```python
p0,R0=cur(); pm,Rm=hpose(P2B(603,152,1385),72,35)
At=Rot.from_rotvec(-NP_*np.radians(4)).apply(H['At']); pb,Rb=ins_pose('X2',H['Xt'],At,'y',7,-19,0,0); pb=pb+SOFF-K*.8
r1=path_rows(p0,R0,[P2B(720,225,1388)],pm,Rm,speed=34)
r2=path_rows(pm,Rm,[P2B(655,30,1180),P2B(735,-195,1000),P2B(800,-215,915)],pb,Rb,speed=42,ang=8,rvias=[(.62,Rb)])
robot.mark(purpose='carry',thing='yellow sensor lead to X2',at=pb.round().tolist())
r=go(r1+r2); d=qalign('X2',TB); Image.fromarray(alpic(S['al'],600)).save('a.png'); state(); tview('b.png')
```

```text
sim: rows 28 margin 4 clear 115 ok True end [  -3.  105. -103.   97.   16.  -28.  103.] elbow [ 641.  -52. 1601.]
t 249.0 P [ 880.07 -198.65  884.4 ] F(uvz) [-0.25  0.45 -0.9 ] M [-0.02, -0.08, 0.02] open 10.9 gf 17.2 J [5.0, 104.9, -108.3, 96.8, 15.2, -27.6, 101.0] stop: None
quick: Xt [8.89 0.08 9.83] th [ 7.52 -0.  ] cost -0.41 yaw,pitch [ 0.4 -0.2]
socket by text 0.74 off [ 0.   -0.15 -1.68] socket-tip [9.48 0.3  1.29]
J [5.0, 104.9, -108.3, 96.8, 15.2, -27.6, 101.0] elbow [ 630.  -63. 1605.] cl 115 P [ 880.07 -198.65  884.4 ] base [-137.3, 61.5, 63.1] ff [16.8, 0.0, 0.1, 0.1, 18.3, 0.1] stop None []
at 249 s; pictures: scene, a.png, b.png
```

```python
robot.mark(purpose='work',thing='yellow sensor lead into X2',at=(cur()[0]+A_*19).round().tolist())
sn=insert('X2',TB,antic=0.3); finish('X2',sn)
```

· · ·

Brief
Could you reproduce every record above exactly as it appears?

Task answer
```python
p0,R0=cur(); pm,Rm=hpose(P2B(603,152,1385),72,35)
At=Rot.from_rotvec(-NP_*np.radians(4)).apply(H['At']); pb,Rb=ins_pose('X2',H['Xt'],At,'y',7,-19,0,0); pb=pb+SOFF-K*.8
r1=path_rows(p0,R0,[P2B(720,225,1388)],pm,Rm,speed=34)
r2=path_rows(pm,Rm,[P2B(655,30,1180),P2B(735,-195,1000),P2B(800,-215,915)],pb,Rb,speed=42,ang=8,rvias=[(.62,Rb)])
robot.mark(purpose='carry',thing='yellow sensor lead to X2',at=pb.round().tolist())
r=go(r1+r2); d=qalign('X2',TB); Image.fromarray(alpic(S['al'],600)).save('a.png'); state(); tview('b.png')
```

```text
sim: rows 28 margin 4 clear 115 ok True end [  -3.  105. -103.   97.   16.  -28.  103.] elbow [ 641.  -52. 1601.]
t 249.0 P [ 880.07 -198.65  884.4 ] F(uvz) [-0.25  0.45 -0.9 ] M [-0.02, -0.08, 0.02] open 10.9 gf 17.2 J [5.0, 104.9, -108.3, 96.8, 15.2, -27.6, 101.0] stop: None
quick: Xt [8.89 0.08 9.83] th [ 7.52 -0.  ] cost -0.41 yaw,pitch [ 0.4 -0.2]
socket by text 0.74 off [ 0.   -0.15 -1.68] socket-tip [9.48 0.3  1.29]
J [5.0, 104.9, -108.3, 96.8, 15.2, -27.6, 101.0] elbow [ 630.  -63. 1605.] cl 115 P [ 880.07 -198.65  884.4 ] base [-137.3, 61.5, 63.1] ff [16.8, 0.0, 0.1, 0.1, 18.3, 0.1] stop None []
at 249 s; pictures: scene, a.png, b.png
```

```python
robot.mark(purpose='work',thing='yellow sensor lead into X2',at=(cur()[0]+A_*19).round().tolist())
sn=insert('X2',TB,antic=0.3); finish('X2',sn)
```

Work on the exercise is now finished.